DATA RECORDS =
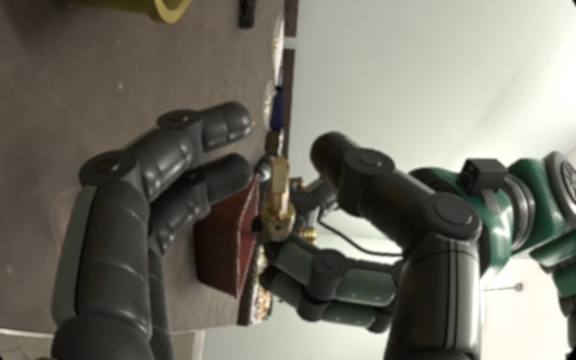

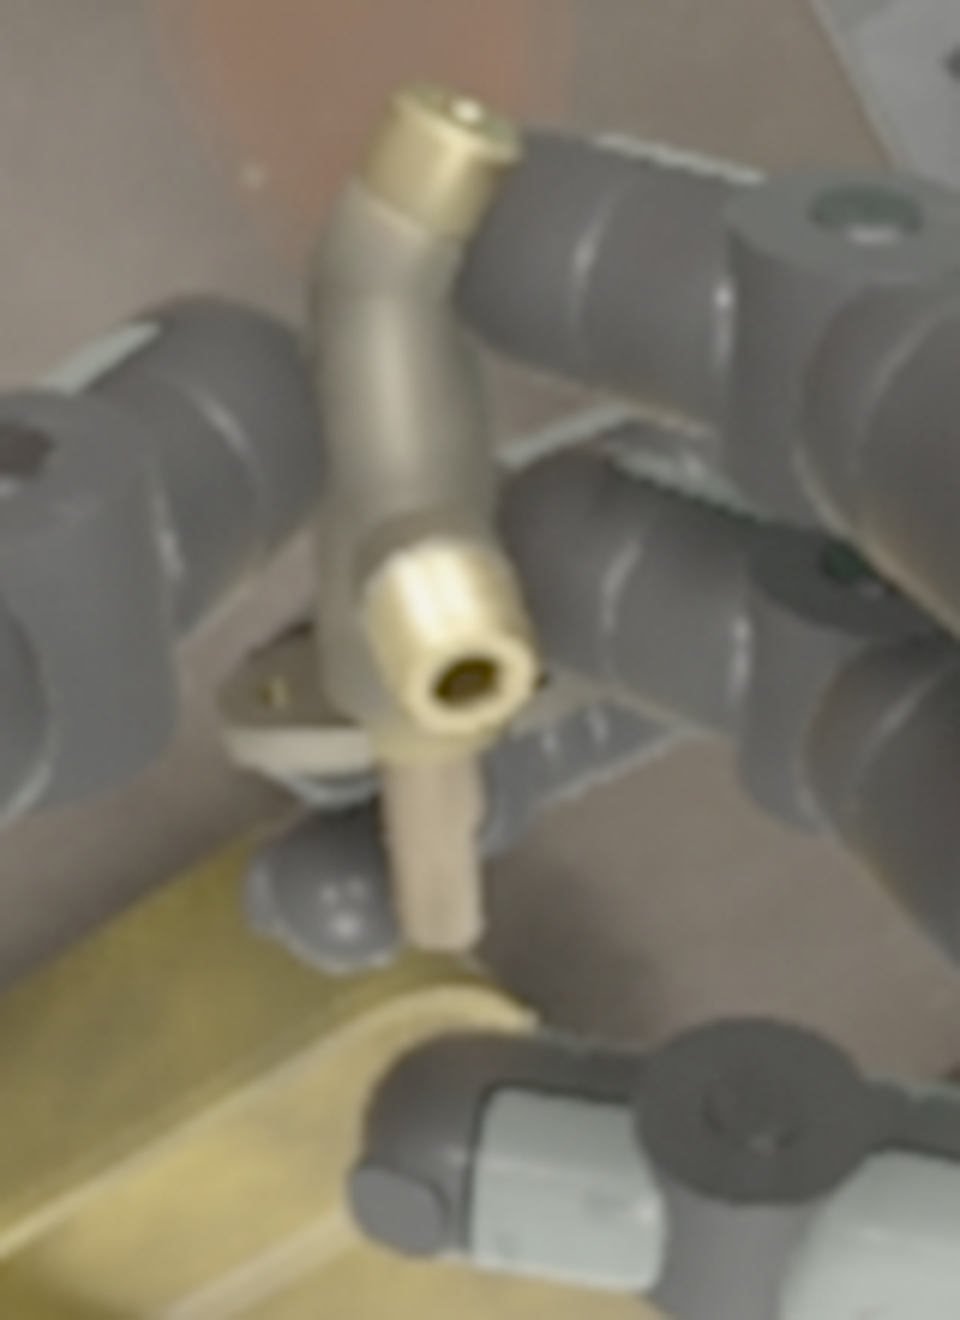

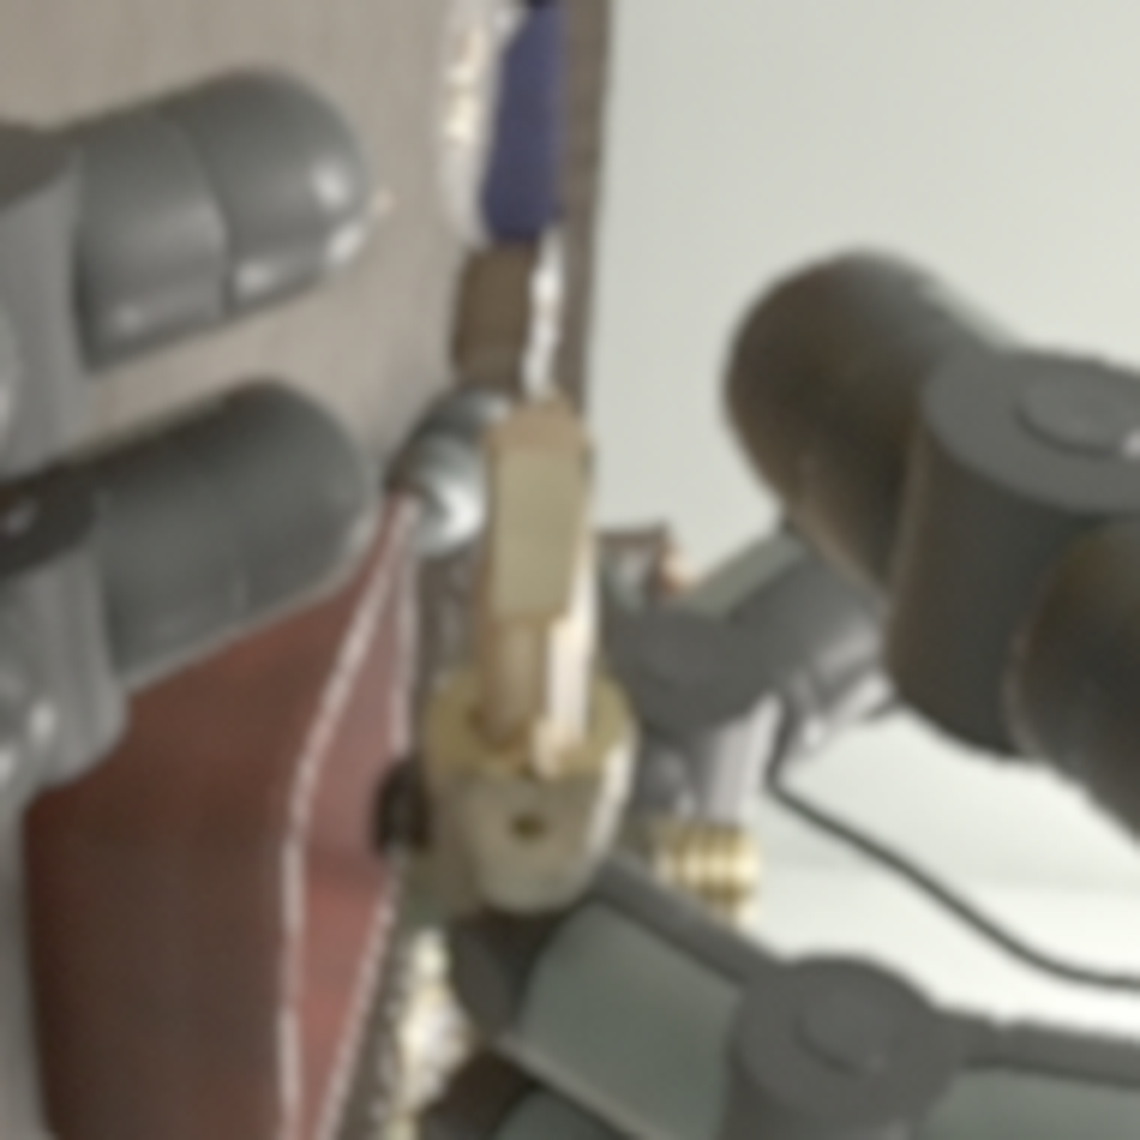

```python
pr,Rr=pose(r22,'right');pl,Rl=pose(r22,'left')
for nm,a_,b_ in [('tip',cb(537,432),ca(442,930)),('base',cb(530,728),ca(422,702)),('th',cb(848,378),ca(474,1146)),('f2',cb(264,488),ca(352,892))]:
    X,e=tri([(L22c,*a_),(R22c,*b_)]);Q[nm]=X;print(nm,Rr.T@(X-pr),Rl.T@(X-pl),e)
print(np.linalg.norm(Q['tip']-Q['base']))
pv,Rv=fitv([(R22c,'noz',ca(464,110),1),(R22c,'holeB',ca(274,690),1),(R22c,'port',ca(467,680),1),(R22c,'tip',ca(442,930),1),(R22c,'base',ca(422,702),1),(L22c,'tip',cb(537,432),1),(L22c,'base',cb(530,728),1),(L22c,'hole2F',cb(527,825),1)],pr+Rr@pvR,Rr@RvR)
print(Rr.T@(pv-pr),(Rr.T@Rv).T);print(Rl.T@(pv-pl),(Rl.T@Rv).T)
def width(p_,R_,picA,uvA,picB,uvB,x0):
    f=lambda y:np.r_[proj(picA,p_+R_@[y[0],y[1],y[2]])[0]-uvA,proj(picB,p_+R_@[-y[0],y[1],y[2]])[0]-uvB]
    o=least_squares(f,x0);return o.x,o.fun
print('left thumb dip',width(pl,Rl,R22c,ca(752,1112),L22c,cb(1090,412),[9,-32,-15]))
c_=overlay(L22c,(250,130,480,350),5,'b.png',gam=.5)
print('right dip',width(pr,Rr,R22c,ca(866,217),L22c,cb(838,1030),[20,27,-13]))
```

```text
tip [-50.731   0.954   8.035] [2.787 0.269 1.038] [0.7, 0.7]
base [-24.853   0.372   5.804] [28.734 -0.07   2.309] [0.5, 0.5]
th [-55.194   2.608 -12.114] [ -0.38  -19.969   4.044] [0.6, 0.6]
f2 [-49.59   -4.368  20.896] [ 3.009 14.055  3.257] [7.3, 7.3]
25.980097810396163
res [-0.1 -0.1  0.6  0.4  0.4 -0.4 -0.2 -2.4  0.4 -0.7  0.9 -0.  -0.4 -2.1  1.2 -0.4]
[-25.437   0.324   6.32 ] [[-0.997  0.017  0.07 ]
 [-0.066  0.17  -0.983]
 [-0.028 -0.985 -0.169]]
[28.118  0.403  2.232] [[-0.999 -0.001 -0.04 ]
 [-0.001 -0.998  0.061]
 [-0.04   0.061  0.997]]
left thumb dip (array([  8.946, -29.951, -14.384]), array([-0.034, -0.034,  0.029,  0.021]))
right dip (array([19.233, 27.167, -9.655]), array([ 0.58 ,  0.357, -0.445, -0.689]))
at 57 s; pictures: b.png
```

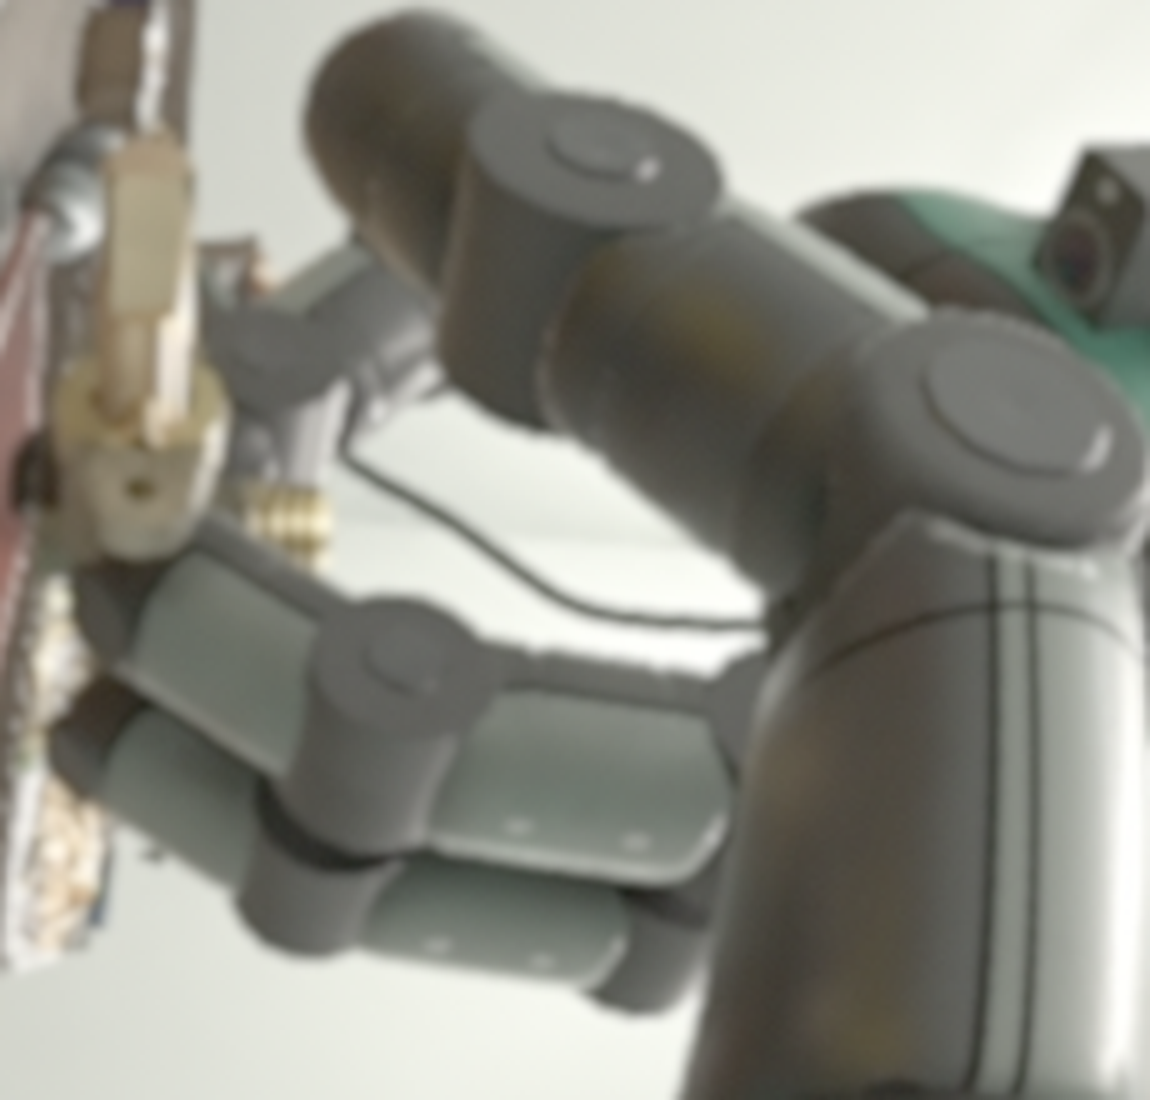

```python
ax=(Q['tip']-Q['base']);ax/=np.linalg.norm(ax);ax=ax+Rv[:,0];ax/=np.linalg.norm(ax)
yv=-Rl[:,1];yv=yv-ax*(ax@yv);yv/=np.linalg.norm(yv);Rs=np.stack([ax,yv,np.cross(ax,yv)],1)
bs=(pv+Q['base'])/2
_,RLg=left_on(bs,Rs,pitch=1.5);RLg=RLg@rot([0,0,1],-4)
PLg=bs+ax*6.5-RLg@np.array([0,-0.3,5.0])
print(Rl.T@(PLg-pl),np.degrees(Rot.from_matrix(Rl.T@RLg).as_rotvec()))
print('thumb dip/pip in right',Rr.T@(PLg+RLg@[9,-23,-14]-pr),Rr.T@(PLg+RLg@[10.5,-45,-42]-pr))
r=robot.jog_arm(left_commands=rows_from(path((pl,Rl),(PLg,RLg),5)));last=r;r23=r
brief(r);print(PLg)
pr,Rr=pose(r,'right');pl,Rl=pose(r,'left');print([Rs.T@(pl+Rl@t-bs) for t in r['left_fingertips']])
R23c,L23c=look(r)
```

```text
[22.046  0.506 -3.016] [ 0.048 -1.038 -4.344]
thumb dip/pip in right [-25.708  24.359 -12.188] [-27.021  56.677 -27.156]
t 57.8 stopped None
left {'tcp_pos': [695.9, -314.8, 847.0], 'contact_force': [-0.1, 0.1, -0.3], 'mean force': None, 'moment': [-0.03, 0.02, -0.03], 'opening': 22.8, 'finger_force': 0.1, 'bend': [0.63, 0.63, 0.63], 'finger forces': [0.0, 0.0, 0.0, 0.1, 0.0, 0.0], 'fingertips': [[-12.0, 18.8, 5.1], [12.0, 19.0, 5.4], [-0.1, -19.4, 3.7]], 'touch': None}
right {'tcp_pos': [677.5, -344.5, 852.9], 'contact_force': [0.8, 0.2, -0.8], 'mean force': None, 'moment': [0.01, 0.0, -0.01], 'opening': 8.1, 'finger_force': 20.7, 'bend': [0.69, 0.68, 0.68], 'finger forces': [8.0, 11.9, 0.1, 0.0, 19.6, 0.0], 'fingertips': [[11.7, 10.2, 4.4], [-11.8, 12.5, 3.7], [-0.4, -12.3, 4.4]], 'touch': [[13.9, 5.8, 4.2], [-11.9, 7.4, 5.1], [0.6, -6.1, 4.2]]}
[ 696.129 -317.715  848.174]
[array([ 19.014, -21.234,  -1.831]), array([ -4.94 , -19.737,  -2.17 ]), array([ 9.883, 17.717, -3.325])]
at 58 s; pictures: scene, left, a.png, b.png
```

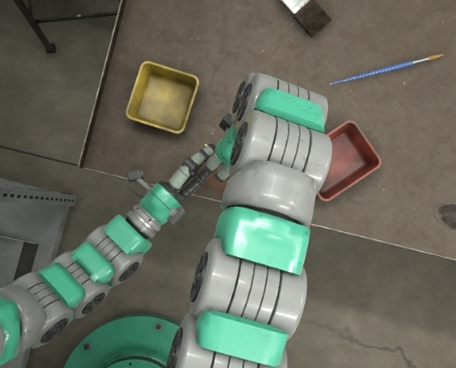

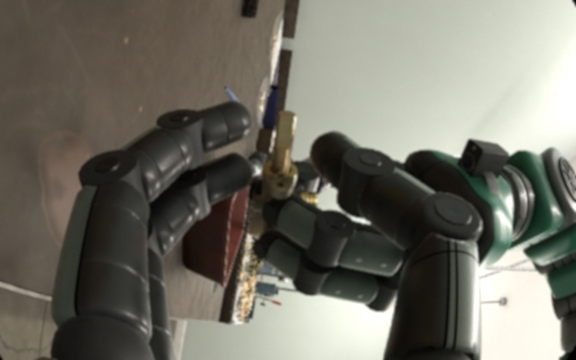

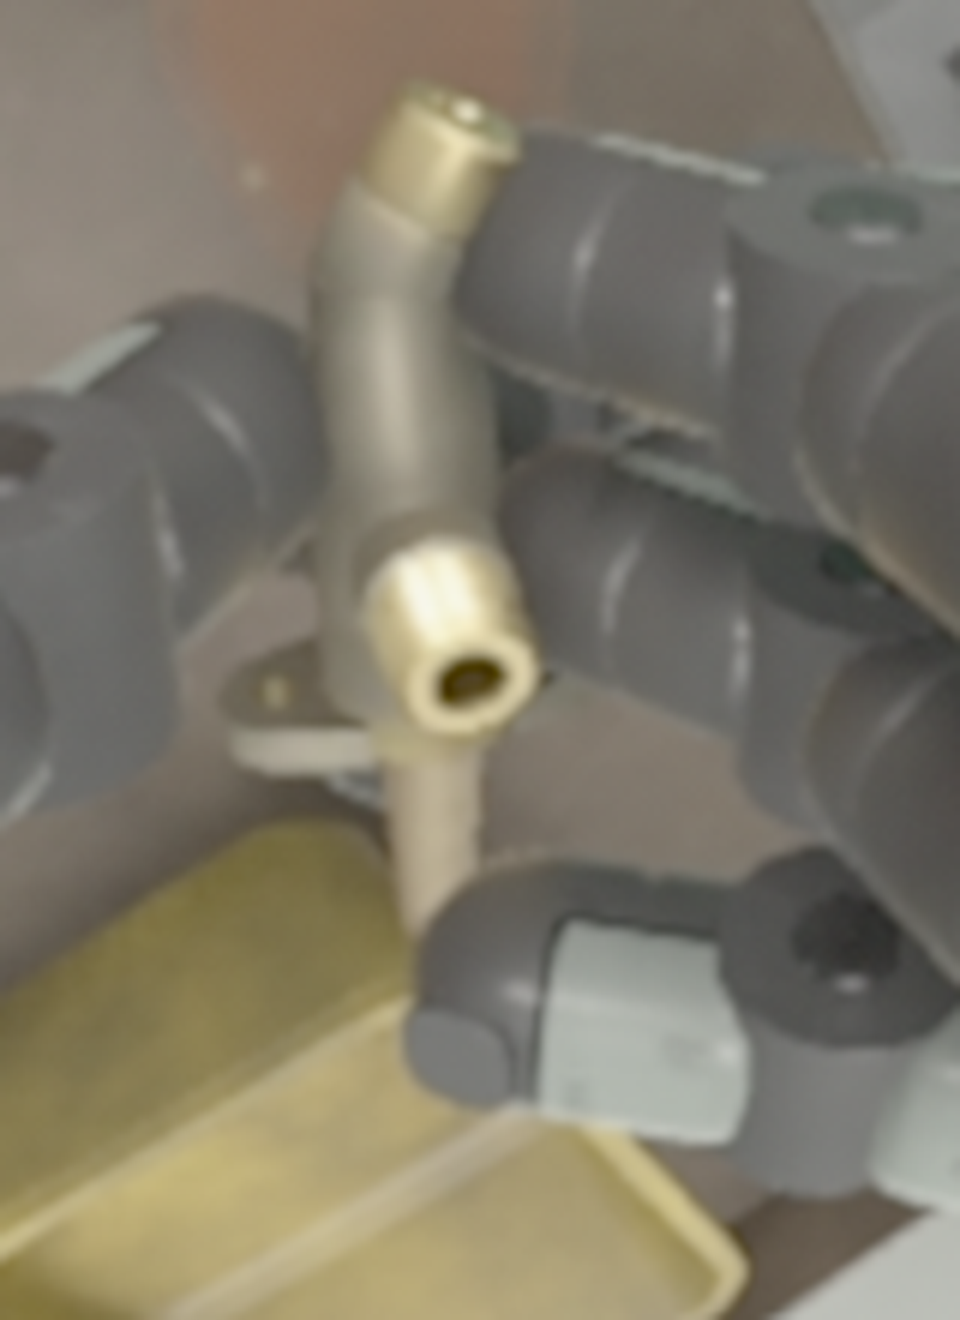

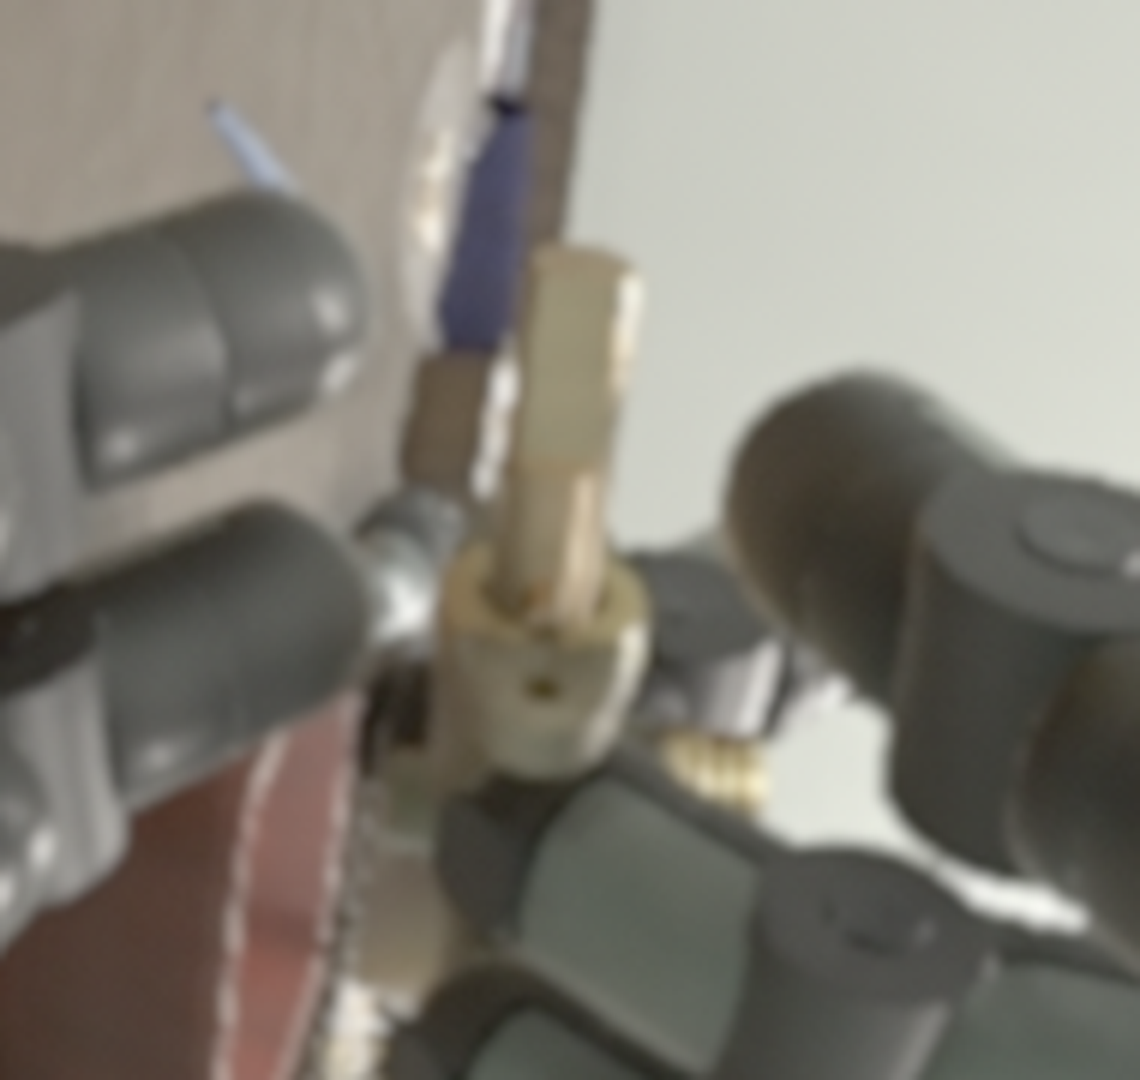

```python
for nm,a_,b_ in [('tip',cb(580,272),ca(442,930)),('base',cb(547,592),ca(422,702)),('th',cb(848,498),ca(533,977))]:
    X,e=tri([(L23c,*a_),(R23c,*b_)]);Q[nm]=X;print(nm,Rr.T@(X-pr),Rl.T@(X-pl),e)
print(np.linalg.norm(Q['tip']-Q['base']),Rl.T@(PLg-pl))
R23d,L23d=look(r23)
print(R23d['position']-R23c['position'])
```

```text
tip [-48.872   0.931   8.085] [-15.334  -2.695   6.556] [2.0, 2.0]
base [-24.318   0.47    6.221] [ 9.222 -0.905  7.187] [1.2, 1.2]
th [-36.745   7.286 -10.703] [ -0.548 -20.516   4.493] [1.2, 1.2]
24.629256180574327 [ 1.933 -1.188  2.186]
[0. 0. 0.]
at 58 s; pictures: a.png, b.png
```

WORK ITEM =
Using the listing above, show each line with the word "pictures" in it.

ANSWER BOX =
at 57 s; pictures: b.png
at 58 s; pictures: scene, left, a.png, b.png
at 58 s; pictures: a.png, b.png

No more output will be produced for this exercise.